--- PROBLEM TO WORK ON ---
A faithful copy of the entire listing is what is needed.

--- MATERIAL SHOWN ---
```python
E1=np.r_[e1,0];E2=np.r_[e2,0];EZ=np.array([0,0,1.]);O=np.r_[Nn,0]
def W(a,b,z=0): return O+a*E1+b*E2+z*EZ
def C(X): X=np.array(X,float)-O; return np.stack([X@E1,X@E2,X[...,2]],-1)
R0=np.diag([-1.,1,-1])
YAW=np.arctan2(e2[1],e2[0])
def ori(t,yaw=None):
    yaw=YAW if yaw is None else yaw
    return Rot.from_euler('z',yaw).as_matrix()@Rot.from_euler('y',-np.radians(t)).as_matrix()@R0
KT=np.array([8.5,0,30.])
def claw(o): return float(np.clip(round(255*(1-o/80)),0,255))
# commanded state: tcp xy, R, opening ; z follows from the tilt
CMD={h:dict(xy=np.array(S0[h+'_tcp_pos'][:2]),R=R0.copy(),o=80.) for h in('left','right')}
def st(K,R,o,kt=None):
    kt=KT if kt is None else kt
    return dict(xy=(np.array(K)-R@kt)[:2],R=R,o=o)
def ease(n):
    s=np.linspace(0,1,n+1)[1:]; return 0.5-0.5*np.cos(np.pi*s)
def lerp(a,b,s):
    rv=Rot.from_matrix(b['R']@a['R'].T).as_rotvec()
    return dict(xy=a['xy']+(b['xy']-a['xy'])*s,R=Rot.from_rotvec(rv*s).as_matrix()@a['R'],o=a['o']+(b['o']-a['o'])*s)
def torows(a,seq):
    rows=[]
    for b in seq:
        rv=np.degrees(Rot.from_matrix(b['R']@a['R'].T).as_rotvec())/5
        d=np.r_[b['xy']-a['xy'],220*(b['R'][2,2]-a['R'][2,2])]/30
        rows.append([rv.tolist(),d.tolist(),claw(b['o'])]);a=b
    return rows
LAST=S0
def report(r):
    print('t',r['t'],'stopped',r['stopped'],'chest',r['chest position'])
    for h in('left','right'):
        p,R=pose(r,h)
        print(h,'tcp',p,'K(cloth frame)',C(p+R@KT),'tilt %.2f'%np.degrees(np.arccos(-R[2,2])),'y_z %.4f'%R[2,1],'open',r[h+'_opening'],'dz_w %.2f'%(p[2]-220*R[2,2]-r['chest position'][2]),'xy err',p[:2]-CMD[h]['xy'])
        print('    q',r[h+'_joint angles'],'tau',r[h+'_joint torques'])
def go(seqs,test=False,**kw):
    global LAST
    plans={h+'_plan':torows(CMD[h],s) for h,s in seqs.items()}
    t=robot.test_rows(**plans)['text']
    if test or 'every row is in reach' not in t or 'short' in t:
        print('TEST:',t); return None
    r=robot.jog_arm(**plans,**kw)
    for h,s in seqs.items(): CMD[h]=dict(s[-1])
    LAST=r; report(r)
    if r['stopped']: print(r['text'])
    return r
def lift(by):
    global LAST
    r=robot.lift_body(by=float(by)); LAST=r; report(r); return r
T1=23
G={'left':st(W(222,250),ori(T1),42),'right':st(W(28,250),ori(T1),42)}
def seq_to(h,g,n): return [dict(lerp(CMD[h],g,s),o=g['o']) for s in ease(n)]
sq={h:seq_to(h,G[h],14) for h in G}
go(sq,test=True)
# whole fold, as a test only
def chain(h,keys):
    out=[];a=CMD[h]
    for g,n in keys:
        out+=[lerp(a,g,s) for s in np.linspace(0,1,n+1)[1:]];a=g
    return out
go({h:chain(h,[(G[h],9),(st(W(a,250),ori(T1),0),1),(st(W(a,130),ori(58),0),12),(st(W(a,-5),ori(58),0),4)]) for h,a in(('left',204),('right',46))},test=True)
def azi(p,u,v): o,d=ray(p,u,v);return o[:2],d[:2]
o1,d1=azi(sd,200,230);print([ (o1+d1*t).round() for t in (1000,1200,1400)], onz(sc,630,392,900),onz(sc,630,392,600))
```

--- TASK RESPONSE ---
```python
E1=np.r_[e1,0];E2=np.r_[e2,0];EZ=np.array([0,0,1.]);O=np.r_[Nn,0]
def W(a,b,z=0): return O+a*E1+b*E2+z*EZ
def C(X): X=np.array(X,float)-O; return np.stack([X@E1,X@E2,X[...,2]],-1)
R0=np.diag([-1.,1,-1])
YAW=np.arctan2(e2[1],e2[0])
def ori(t,yaw=None):
    yaw=YAW if yaw is None else yaw
    return Rot.from_euler('z',yaw).as_matrix()@Rot.from_euler('y',-np.radians(t)).as_matrix()@R0
KT=np.array([8.5,0,30.])
def claw(o): return float(np.clip(round(255*(1-o/80)),0,255))
# commanded state: tcp xy, R, opening ; z follows from the tilt
CMD={h:dict(xy=np.array(S0[h+'_tcp_pos'][:2]),R=R0.copy(),o=80.) for h in('left','right')}
def st(K,R,o,kt=None):
    kt=KT if kt is None else kt
    return dict(xy=(np.array(K)-R@kt)[:2],R=R,o=o)
def ease(n):
    s=np.linspace(0,1,n+1)[1:]; return 0.5-0.5*np.cos(np.pi*s)
def lerp(a,b,s):
    rv=Rot.from_matrix(b['R']@a['R'].T).as_rotvec()
    return dict(xy=a['xy']+(b['xy']-a['xy'])*s,R=Rot.from_rotvec(rv*s).as_matrix()@a['R'],o=a['o']+(b['o']-a['o'])*s)
def torows(a,seq):
    rows=[]
    for b in seq:
        rv=np.degrees(Rot.from_matrix(b['R']@a['R'].T).as_rotvec())/5
        d=np.r_[b['xy']-a['xy'],220*(b['R'][2,2]-a['R'][2,2])]/30
        rows.append([rv.tolist(),d.tolist(),claw(b['o'])]);a=b
    return rows
LAST=S0
def report(r):
    print('t',r['t'],'stopped',r['stopped'],'chest',r['chest position'])
    for h in('left','right'):
        p,R=pose(r,h)
        print(h,'tcp',p,'K(cloth frame)',C(p+R@KT),'tilt %.2f'%np.degrees(np.arccos(-R[2,2])),'y_z %.4f'%R[2,1],'open',r[h+'_opening'],'dz_w %.2f'%(p[2]-220*R[2,2]-r['chest position'][2]),'xy err',p[:2]-CMD[h]['xy'])
        print('    q',r[h+'_joint angles'],'tau',r[h+'_joint torques'])
def go(seqs,test=False,**kw):
    global LAST
    plans={h+'_plan':torows(CMD[h],s) for h,s in seqs.items()}
    t=robot.test_rows(**plans)['text']
    if test or 'every row is in reach' not in t or 'short' in t:
        print('TEST:',t); return None
    r=robot.jog_arm(**plans,**kw)
    for h,s in seqs.items(): CMD[h]=dict(s[-1])
    LAST=r; report(r)
    if r['stopped']: print(r['text'])
    return r
def lift(by):
    global LAST
    r=robot.lift_body(by=float(by)); LAST=r; report(r); return r
T1=23
G={'left':st(W(222,250),ori(T1),42),'right':st(W(28,250),ori(T1),42)}
def seq_to(h,g,n): return [dict(lerp(CMD[h],g,s),o=g['o']) for s in ease(n)]
sq={h:seq_to(h,G[h],14) for h in G}
go(sq,test=True)
# whole fold, as a test only
def chain(h,keys):
    out=[];a=CMD[h]
    for g,n in keys:
        out+=[lerp(a,g,s) for s in np.linspace(0,1,n+1)[1:]];a=g
    return out
go({h:chain(h,[(G[h],9),(st(W(a,250),ori(T1),0),1),(st(W(a,130),ori(58),0),12),(st(W(a,-5),ori(58),0),4)]) for h,a in(('left',204),('right',46))},test=True)
def azi(p,u,v): o,d=ray(p,u,v);return o[:2],d[:2]
o1,d1=azi(sd,200,230);print([ (o1+d1*t).round() for t in (1000,1200,1400)], onz(sc,630,392,900),onz(sc,630,392,600))
```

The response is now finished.